So, hier mal wieder eines meiner eigenen Lieblingsstücke. Das Thema dieser Geschichte liegt mir besonders am Herzen.
Als Ben geboren wurde, waren die 60er Jahre schon lange vorbei. Trotzdem sollten deren Überbleibsel noch eine sehr wichtige Rolle in seinem Leben spielen.
Die Eltern des Jungen waren leidenschaftliche Flohmarktgänger und so riss ihre Faszination auch den kleinen Ben schon in jungen Jahren mit. Er staubte meistens Bücher ab und ab und zu mal Spielsachen. Ben liebte seine Eltern abgöttisch und freute sich jedes Mal, wenn sie zusammen Zeit auf dem Flohmarkt verbrachten. Eines Tages, als er ungefähr vier Jahre alt war, machte Ben einen ganz besonders interessanten Fund. An einem Stand entdeckte er eine Spardose, die die Form eines rosa VW-Bus hatte. Er war sofort total begeistert und wollte den Bus unbedingt haben. Umso erstaunter war er von der Reaktion seiner Eltern. Die meinten, dass eine rosa Spardose nichts für ihn sei, schließlich war er ja kein Mädchen. Ben verstand diese Reaktion nicht, warum sollten Jungen keine rosa Spardose kaufen dürfen? Außerdem war es doch ein Auto und damit spielten Jungen doch sehr häufig. Seine Eltern blieben stur, sie wollten ihm die Spardose einfach nicht kaufen. Da holte Ben sein kleines Portmonee heraus und fragte die Verkäuferin, was sie dafür haben wolle. Die sagte, dass sie sie so einem netten jungen Mann gerne schenken würde, sein Geld könne er dann gleich hineinwerfen. Ben bedankte sich tausend Mal und nahm den kleinen Bus überglücklich mit nach Hause. Seine Eltern blieben skeptisch, ließen ihn aber gewähren und bestanden schließlich darauf, dass er die Spardose in seinen Schrank stellte, wo sie niemand sehen konnte. Das tat er dann auch und steckte jeden Cent, den er bekam hinein.

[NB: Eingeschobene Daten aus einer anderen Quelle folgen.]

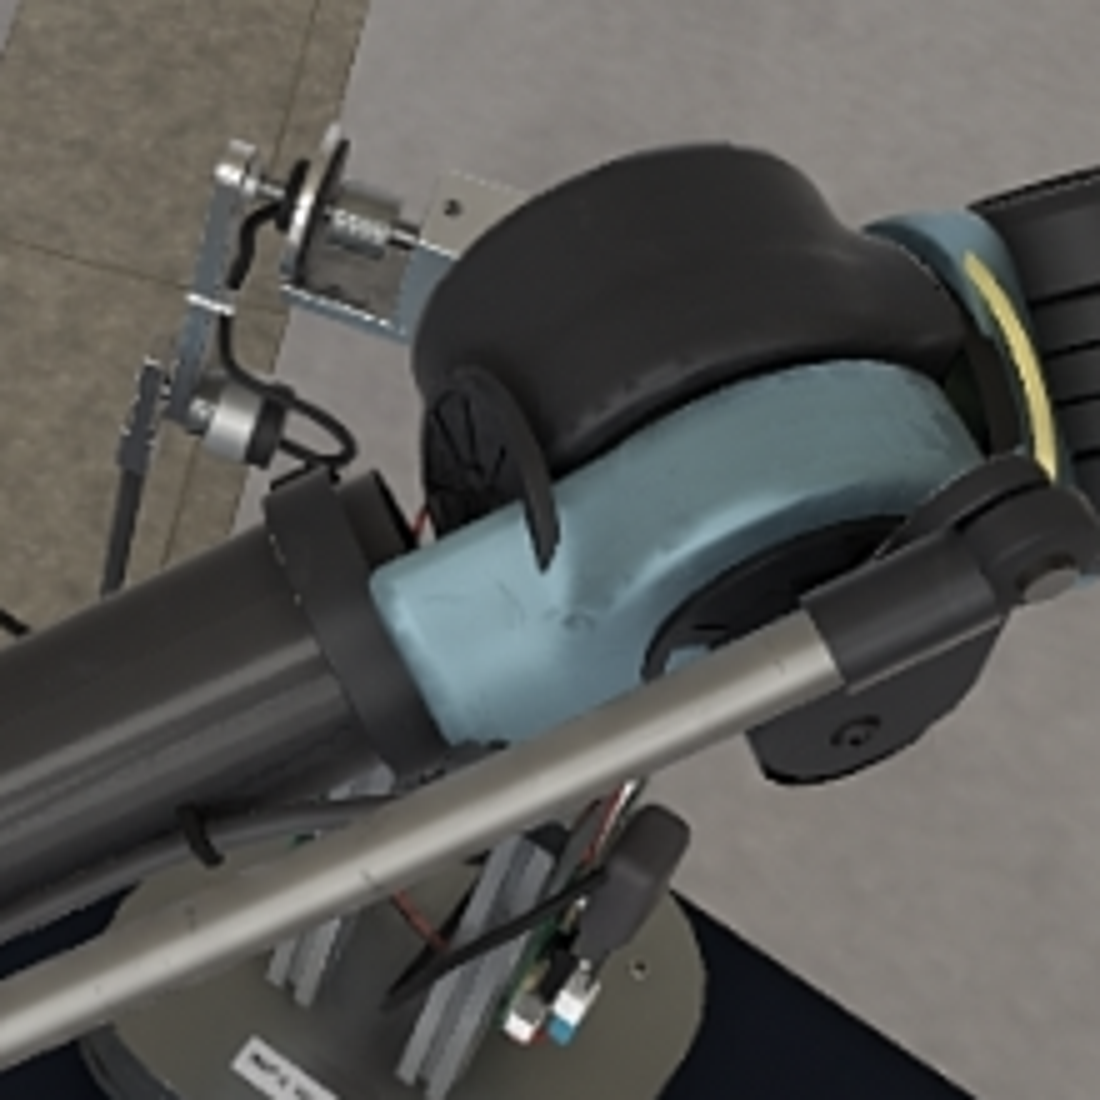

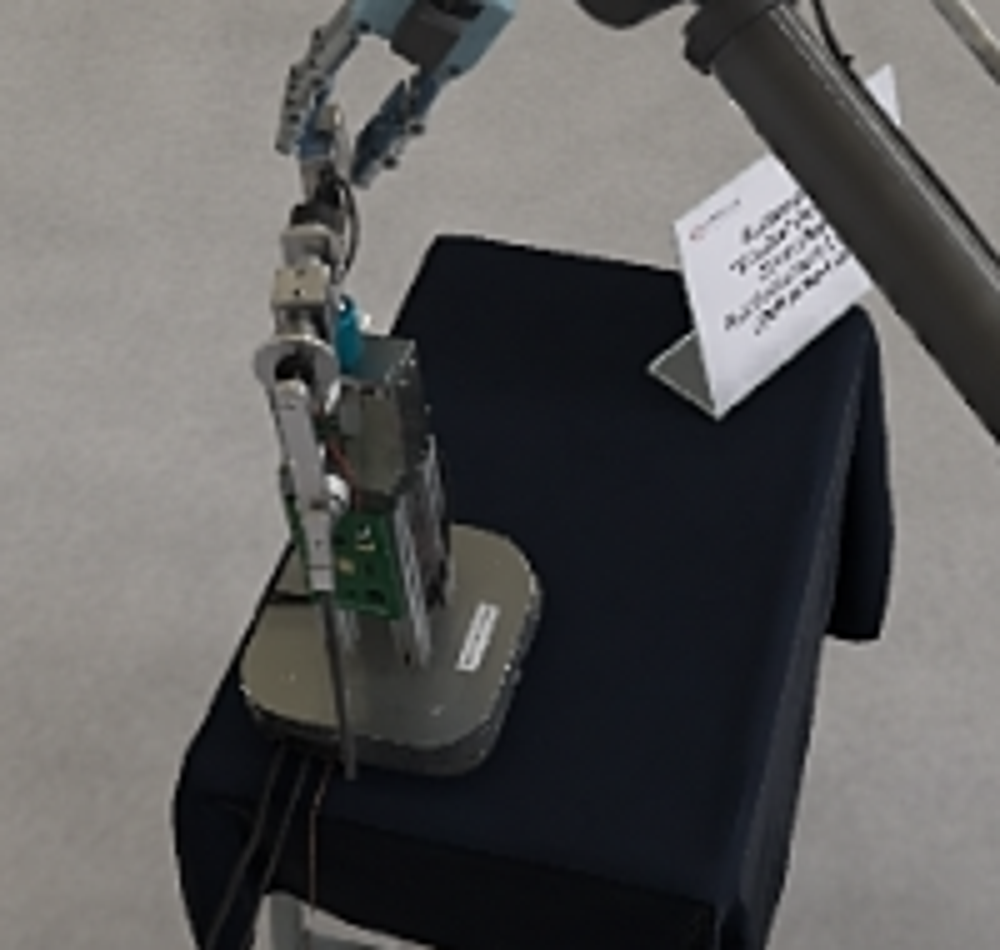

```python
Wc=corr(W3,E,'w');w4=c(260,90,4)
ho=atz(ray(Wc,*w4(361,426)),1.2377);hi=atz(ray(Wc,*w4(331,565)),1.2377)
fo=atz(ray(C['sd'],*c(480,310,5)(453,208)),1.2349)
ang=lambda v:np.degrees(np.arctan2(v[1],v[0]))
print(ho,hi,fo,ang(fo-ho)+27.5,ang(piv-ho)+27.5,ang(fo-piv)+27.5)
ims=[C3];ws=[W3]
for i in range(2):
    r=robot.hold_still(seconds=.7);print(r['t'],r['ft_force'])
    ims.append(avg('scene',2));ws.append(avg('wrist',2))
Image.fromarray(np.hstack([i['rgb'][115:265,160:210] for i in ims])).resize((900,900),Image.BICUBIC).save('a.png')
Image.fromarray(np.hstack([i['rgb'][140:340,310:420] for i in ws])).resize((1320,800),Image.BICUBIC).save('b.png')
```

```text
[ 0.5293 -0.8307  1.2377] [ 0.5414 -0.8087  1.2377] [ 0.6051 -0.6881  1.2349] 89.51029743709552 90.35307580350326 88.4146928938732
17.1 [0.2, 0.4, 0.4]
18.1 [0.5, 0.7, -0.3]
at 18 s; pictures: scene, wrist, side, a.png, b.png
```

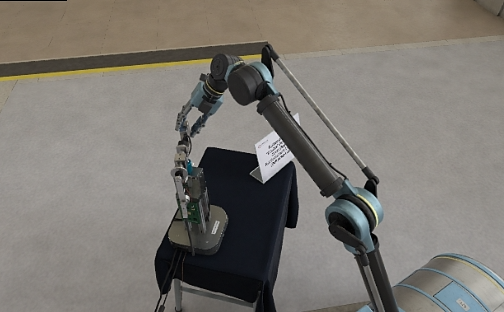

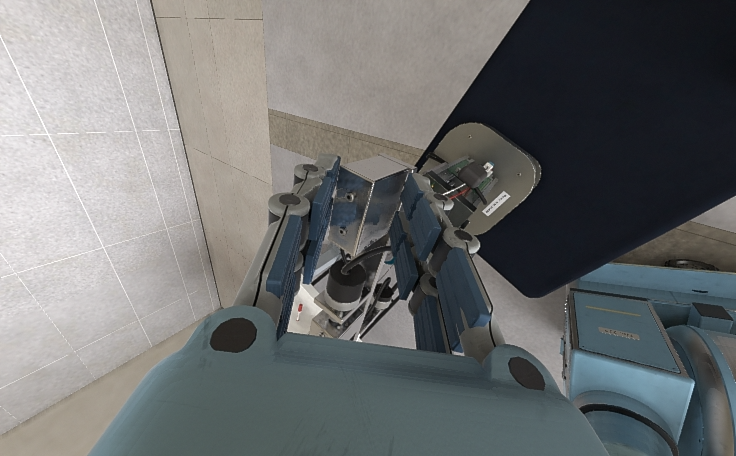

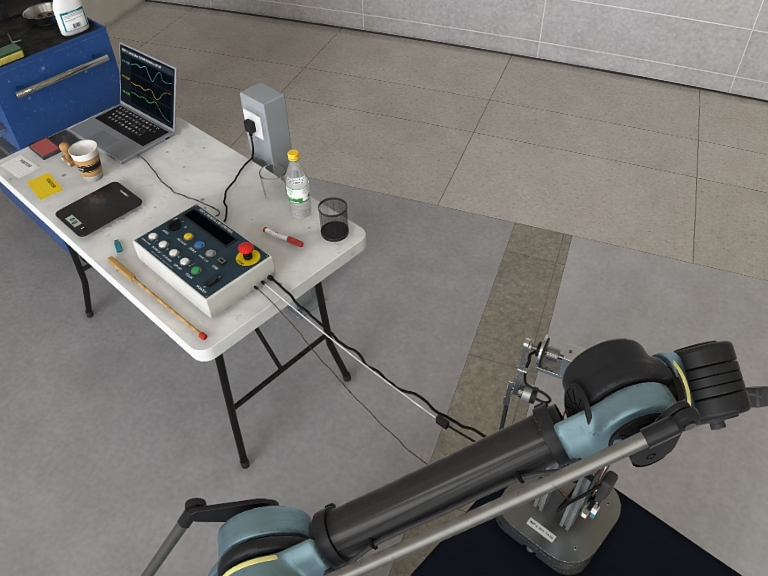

Es sollten einige Jahre vergehen, bis Ben verstand, warum seine Eltern sich so gegen die Dose gesträubt hatten. Er zeigte sie einem Freund, der in prompt fragte, ob er denn schwul sei. Bis dahin hatte Ben noch nie etwas von Homosexualität gehört. Daraufhin informierte er sich und verstand allmählich das Problem. Zwar konnte er das Verhalten seiner Eltern nicht nachvollziehen, aber es gab scheinbar viele Menschen, denen es genauso ging. Er selbst fand, dass es egal war, wen jemand liebte, so lange man sich gegenseitig gut behandelte, aber diese Ansichten teilte kaum jemand mit ihm. Umso mehr er sich informierte, umso wütender wurde Ben und so begann er eines Tages sich für die Rechte der Homosexuellen einzusetzen. Darüber waren seine Eltern natürlich alles andere als glücklich, was es ihm noch schwerer machte ihre Ignoranz und Feindseligkeit zu ertragen. Als er achtzehn wurde, hatte Ben sich genug Geld zusammen gespart, um sich einen echten rosa VW-Bus zu kaufen. Er gestaltete ihn bewusst sehr feminin und fuhr damit durch die Lande, vor allem zu Veranstaltungen, bei denen es um Gleichberechtigung ging, aber auch, um seine Meinung öffentlich zu vertreten. Bei einer Veranstaltung traf er die Frau wieder, die ihm vor so vielen Jahren die Spardose geschenkt hatte. Sie stellte ihm ihre Lebensgefährtin vor und er erzählte ihr seine Geschichte. Die Frau lächelte und freute sich, da hatte sie den kleinen Bus wohl dem Richtigen geschenkt.